Friday, 2 March 2012

A Demonstration FOR new development?

Yes, that is what happened yesterday in Frankfurt. Ten thousand demonstrators packed into the Römer - the cities ancient market square - to demonstrate FOR the expansion of Frankfurt International Airport...

Given that we've had months of demonstrations demanding fewer flights, less activity and a reduction of the airport, this is a turn-up for the books. I can't imagine it happening in the UK. As soon as anyone tried to organise it the anti's would turn up the heat and scream them off the streets threatening violence and using intimidating tactics. But this one went without a hitch, though the "gegeners" were assembled, a couple of hundred of them, round the Dom chanting "Eenemeenemiste, wir brauchen eine piste; Eenemeenemeck, die menschen müssen weg!" (Translation: Eenymeenyminey, we want to use a piste (ski slope); Eenymeenyheck, the people must all go!") Got to admit, it's a catchy little slogan, but it was out gunned by the assembled workers, trades unions and corporate investors crowding the neighbouring Römerberg who claim the expansion will bring 100,000 jobs to the region.

The interesting things the facts support this.

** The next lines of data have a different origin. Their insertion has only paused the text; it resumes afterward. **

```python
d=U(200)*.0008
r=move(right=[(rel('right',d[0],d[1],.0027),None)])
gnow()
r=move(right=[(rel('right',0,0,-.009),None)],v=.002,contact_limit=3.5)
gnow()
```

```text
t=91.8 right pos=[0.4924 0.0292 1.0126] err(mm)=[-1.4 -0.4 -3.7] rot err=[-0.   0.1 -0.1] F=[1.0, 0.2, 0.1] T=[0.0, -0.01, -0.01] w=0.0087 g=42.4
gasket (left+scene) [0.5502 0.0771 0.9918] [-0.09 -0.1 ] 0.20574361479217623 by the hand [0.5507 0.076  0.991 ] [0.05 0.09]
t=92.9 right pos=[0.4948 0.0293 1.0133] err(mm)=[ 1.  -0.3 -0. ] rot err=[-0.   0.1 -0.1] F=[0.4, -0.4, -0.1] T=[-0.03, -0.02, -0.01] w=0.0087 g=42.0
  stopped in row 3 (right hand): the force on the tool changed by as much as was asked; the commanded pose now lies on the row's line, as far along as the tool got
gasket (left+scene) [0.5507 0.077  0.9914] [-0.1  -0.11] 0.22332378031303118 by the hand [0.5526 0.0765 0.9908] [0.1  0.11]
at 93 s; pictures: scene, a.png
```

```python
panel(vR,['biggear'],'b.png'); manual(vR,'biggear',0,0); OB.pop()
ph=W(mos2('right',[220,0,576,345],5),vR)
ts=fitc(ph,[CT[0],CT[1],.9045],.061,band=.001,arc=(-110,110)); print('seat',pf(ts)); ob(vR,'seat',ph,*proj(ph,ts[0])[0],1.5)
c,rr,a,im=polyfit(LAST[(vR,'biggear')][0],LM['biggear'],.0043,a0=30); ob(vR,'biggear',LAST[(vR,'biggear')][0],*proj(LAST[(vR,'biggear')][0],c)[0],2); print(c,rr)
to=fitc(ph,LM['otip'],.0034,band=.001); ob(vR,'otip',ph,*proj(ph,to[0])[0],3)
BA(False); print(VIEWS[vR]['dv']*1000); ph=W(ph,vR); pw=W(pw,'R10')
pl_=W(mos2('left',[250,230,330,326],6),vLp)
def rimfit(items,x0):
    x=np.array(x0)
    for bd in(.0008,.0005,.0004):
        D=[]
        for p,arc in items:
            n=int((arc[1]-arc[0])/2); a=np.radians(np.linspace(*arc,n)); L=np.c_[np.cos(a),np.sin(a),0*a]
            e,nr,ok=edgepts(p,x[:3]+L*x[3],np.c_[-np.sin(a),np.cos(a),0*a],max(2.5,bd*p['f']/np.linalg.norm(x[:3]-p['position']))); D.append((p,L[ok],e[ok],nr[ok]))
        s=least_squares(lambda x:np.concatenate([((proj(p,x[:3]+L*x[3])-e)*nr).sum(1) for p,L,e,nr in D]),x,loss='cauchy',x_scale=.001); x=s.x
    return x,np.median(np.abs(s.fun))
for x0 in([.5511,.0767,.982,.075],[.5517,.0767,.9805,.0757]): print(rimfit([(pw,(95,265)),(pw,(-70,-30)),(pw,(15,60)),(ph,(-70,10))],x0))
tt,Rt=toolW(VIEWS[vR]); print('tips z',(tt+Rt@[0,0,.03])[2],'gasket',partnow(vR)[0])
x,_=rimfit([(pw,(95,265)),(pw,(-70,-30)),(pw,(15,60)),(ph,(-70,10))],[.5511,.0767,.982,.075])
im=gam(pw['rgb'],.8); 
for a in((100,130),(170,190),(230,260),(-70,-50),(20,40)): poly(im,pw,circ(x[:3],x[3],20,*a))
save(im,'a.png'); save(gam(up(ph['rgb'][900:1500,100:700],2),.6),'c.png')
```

The problem is that bad planning decisions over the last thirty or forty years have allowed housing estates and villages to be built all around the periphery of the airport and under its flight paths. Fine as long as it was only a few flights a day, but this is an airport that has thirty second intervals between flights landing or taking off - and these planes are a lot bigger than the ones the planners considered. This is one of the problems of the economics of perpetual "growth" in any sector. It has to impact somewhere. Growth means more people, more people means more traffic, more tarmac, more housing, more jobs, more run-off water, more waste ...

Again, there is a different approach to finding a solution here than to what I am used to. The Airport is buying up properties in the worst affected areas and demolishing them, the Local Authorities are paying for the installation of better sound insulation in houses further away. The "gegeners" can't win this one, but at least something is being done to solve their problems.

I have to say that it was certainly novel to see the CEO of Lufthansa, the CEO of the Airport and of another stakeholder in the Airport, plus all the Union bosses (and one of these is currently striking for higher pay for ground staff at the airport) all addressing the protesters and answering their questions as far as possible. When a reporter challenged the Airport CEO demanding to know who had organised the protest and whether his workers were compelled to be there, he invited one of the workers waving a placard to answer it and walked away. The answer was rather forthright and it certainly didn't give the impression the worker considered himself obliged to be there by his boss. He turned out to be one of the striking ground staff!

This has to be the first time I've seen a demonstration FOR change and expansion and it has to be the first time I've seen such an orderly one.